La personalizzazione dipende da informazioni molto diverse tra di loro: si va dalla posizione all’orario, dalla cronologia di navigazione (quello che si è cercato e quello su cui si è cliccato) al programma usato. Anche Facebook ha seguito la stessa strada, proponendoci contenuti (e pubblicità) tagliati sui nostri comportamenti, per cui noi non vediamo tutto quello che viene pubblicato dalle persone e dalle aziende che scegliamo di seguire, ma solo quello che viene pubblicato dalle persone e dalle aziende con cui abbiamo interagito (non per forza su Facebook, ma anche su WhatsApp, Messenger e Instagram, tutti di sua proprietà). Non vale solo per Google o per Facebook, ovviamente: la personalizzazione arriva a modificare i prezzi dei prodotti e dei servizi, che in buona parte sono ormai dinamici, cioè cambiano a seconda di chi, quando e dove li cerca. Anche la possibilità di decidere se far vedere a tutti i nostri contenuti, modificando le impostazioni della privacy, significa che molte pagine sono nascoste ai motori di ricerca e alle persone fuori dai nostri contatti: in sintesi, il web non è più del tutto pubblico e ricercabile.
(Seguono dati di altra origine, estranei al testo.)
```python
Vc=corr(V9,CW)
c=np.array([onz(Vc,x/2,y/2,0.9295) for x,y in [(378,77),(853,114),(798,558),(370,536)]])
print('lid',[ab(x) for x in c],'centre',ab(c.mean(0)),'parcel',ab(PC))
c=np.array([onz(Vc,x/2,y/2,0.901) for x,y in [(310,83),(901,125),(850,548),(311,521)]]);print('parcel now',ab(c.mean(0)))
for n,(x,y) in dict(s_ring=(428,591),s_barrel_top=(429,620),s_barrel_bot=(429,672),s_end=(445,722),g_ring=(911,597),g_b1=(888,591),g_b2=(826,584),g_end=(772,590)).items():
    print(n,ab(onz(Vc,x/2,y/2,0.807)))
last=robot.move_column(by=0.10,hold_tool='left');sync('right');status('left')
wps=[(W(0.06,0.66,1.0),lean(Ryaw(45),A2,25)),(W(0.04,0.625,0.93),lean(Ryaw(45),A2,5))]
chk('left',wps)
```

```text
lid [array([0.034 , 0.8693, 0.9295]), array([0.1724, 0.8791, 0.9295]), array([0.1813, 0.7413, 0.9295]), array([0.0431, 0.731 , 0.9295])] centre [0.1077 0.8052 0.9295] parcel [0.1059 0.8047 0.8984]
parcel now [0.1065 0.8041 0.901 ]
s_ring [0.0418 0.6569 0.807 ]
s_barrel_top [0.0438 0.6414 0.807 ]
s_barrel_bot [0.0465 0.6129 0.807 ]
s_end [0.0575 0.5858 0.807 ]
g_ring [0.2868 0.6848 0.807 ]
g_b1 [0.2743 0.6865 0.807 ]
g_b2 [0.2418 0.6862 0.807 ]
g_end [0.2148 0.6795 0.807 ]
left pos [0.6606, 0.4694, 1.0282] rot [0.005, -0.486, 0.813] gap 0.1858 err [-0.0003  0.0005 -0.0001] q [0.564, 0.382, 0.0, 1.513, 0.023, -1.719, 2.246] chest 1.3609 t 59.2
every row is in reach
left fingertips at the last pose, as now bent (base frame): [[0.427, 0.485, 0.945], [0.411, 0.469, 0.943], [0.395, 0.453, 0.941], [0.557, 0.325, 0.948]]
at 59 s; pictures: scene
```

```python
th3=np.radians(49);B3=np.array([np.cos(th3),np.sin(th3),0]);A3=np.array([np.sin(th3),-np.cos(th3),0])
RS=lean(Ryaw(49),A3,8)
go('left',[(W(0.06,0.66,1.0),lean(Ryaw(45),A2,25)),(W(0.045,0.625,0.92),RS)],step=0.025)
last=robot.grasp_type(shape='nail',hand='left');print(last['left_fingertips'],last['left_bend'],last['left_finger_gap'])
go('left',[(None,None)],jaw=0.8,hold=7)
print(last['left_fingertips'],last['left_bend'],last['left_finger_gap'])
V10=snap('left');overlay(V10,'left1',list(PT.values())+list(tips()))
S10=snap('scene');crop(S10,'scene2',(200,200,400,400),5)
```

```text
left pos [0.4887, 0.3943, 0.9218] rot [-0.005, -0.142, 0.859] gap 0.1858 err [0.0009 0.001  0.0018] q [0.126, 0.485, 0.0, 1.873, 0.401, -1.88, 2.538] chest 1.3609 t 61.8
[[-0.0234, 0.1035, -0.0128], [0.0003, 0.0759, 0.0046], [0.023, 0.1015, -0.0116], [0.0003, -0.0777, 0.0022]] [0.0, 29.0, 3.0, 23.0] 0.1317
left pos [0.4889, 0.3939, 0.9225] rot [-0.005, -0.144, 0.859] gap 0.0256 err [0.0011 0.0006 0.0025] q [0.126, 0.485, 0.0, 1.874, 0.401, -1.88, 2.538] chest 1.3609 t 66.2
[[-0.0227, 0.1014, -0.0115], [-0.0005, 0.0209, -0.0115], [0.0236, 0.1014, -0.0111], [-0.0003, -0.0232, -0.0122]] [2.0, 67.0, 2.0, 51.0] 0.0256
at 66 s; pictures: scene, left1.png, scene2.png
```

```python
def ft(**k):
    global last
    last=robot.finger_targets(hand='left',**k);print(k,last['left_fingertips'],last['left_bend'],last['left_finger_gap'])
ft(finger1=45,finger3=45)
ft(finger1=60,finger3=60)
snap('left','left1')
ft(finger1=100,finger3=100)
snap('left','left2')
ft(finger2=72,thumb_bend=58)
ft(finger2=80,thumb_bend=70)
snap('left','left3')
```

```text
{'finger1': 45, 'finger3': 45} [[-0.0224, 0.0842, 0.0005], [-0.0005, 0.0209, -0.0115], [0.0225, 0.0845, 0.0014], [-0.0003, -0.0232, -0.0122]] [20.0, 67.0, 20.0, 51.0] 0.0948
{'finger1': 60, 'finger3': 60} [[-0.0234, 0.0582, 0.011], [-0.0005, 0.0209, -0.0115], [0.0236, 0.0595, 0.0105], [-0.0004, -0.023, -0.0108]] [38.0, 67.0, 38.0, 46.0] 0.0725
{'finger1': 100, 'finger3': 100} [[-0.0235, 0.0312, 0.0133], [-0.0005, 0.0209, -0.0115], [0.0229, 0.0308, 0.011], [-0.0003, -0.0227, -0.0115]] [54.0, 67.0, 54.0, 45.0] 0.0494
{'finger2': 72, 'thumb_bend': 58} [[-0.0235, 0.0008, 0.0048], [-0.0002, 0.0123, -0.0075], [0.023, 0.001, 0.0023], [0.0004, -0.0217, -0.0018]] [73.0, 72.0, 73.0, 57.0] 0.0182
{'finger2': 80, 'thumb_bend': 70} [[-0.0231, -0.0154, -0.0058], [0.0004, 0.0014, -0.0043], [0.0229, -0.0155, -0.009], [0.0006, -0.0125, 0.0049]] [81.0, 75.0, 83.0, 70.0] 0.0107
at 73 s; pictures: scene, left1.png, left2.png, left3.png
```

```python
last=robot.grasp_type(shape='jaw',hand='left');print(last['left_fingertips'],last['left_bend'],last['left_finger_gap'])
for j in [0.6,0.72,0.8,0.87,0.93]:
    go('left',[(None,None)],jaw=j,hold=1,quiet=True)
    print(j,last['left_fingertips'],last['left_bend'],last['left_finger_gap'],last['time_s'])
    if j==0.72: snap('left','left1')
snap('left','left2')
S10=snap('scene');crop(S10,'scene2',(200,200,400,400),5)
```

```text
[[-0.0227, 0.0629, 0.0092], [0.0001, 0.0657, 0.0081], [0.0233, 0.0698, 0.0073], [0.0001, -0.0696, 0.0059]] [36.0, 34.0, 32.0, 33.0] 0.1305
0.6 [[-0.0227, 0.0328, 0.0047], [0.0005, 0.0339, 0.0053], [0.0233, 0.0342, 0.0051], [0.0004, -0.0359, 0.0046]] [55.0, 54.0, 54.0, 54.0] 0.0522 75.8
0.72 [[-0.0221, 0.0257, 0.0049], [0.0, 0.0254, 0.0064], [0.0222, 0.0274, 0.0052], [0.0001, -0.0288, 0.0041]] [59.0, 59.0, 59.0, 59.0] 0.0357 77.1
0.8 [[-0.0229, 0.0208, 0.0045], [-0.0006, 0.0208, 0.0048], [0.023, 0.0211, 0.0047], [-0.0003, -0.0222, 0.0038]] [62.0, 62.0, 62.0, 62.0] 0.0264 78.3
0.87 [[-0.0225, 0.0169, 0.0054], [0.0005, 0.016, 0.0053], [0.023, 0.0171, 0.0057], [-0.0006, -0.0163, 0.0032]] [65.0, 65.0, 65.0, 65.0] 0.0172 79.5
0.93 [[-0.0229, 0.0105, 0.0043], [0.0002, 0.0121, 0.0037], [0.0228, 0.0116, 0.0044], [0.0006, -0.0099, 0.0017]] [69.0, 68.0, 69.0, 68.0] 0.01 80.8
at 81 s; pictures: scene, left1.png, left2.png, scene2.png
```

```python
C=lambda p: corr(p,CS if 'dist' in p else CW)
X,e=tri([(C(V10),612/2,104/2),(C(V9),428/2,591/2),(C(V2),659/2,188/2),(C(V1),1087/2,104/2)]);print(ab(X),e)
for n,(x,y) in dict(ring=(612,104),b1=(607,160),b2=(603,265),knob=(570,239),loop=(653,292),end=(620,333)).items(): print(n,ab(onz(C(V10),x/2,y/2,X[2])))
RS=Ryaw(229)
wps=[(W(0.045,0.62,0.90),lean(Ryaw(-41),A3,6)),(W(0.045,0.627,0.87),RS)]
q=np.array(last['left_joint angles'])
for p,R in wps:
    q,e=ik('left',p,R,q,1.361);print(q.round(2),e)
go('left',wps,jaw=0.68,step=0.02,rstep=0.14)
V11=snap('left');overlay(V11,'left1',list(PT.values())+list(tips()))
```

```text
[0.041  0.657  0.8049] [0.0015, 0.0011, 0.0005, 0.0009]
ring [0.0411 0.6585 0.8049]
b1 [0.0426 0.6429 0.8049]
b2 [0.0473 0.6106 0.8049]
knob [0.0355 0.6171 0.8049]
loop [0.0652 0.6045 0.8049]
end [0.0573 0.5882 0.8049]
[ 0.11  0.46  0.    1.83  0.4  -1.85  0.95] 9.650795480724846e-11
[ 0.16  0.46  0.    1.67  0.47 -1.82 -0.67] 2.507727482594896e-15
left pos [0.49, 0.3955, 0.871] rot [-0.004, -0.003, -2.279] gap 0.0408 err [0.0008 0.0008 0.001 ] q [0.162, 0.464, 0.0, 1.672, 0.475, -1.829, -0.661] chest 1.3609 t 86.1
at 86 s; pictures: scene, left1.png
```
La personalizzazione è una buona soluzione a un problema reale: il sovraccarico di informazioni. Neanche dieci anni fa Clay Shirky, consulente e ricercatore, diceva “non è eccesso di contenuti, ma fallimento dei filtri”. Se oggi ci lamentiamo dell’eccesso dei filtri è perché questi hanno un possibile effetto collaterale, e cioè la progressiva sparizione della diversità dal nostro orizzonte socio-culturale. Quella di Pariser è una teoria semplice, elegante e convincente, che però subisce una pesante lettura strumentale: la maggior parte delle persone che la apprezza, la usa o la cita non prende però in considerazione il contesto in cui l’autore la colloca. Pariser cioè lamenta la fine della rete democratica e uguale per tutti, ma viene troppo spesso usato per lamentarsi dell’avvento della rete tout court. Esattamente il contrario del suo pensiero, ovvero, “abbiamo davvero bisogno che Internet sia quello che sognavamo che fosse”.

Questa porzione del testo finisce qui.